Ich werde dich finden, Enrico, dachte sie. Laß mich erst in Palermo sein. Und auch dich werde ich finden, du Tier im Maßanzug. Du hast Luigi abgestochen. Wohin du auch läufst, du entkommst mir nicht! Ich will dich schreien hören. Schreien! Schreien! Und dann haben wir Zeit für uns, Enrico. Ich bringe dir als Geschenk meine Unberührtheit.

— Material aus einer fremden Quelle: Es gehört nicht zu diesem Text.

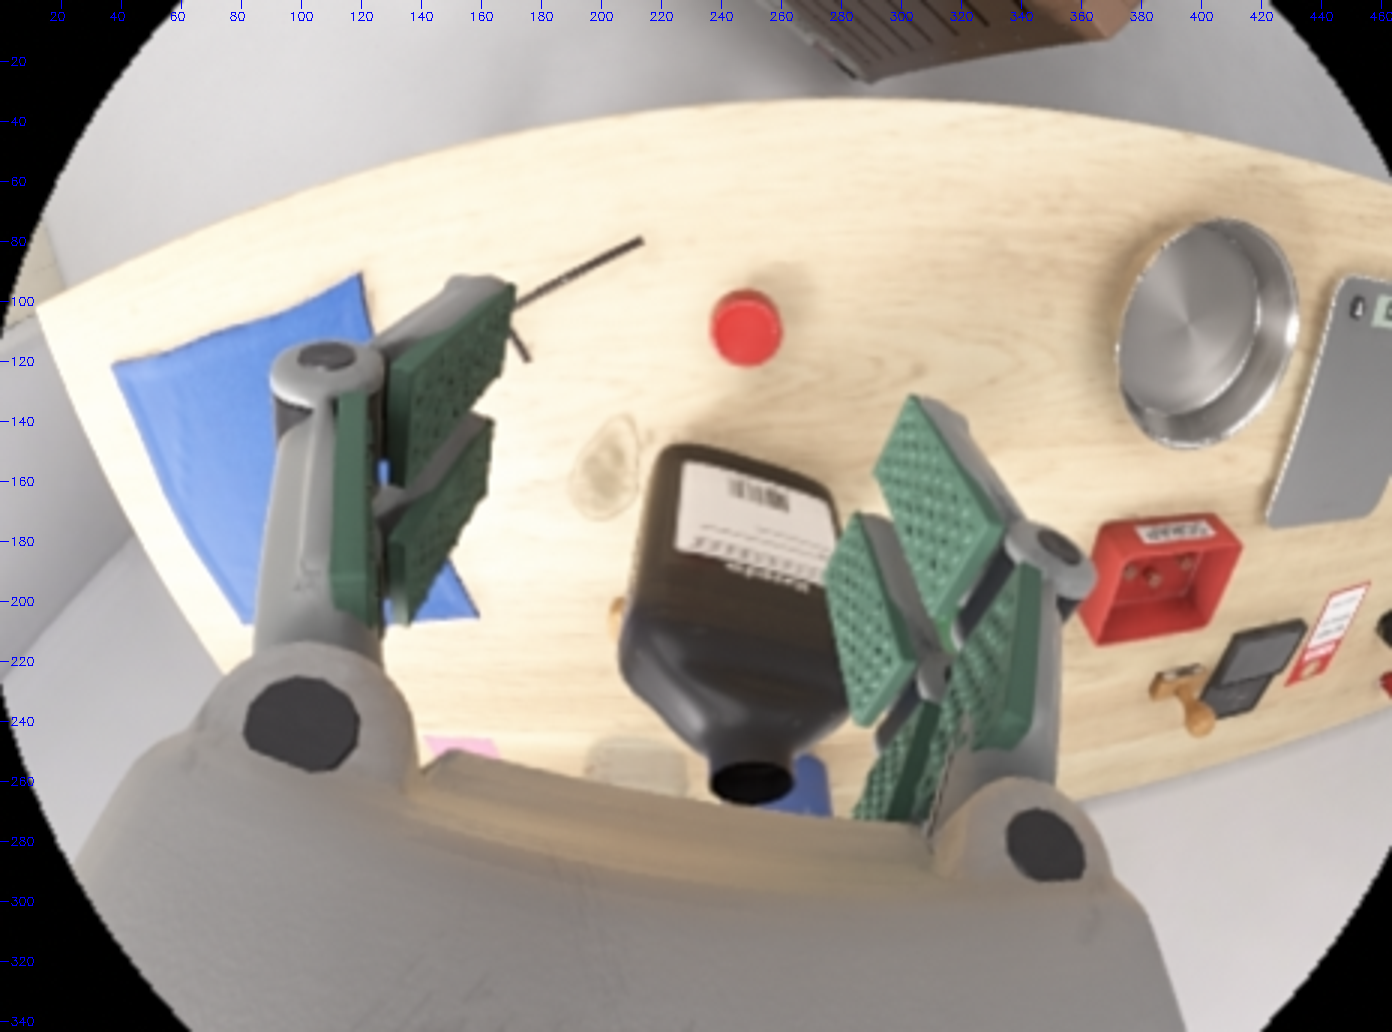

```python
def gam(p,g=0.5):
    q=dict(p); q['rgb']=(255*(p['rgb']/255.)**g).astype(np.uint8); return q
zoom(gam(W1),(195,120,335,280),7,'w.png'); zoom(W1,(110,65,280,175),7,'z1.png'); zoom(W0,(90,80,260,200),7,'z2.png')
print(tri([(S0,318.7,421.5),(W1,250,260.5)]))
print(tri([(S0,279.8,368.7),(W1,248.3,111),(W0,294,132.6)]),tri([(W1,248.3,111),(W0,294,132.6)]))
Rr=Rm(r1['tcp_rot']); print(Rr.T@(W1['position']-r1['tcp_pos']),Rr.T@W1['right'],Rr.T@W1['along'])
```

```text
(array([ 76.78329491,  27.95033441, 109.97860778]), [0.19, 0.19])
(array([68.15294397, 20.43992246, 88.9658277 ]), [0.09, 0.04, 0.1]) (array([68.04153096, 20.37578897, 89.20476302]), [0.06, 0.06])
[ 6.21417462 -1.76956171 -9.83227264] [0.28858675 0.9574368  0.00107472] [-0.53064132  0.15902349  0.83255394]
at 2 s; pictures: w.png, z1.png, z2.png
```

In Cagliari erhielt am späten Abend Dr. Angela Blüthgen Besuch von dem Kommissar, der den >Fall Dr. Volkmar< bearbeitete. Er hatte es für angemessener gehalten, Angela im Hotel zu sprechen, als sie wieder ins Präsidium zu bestellen. Die Carabinieri von Cabras, die Dr. Blüthgen beobachtet hatten, gaben in ihrem telefonischen Bericht an, die deutsche Signorina habe über vier Stunden unbeweglich auf der Stelle gesessen, wo das Zelt gestanden hatte. Dann sei sie aufgestanden und mit gesenktem Kopf zu dem Leihwagen zurückgegangen.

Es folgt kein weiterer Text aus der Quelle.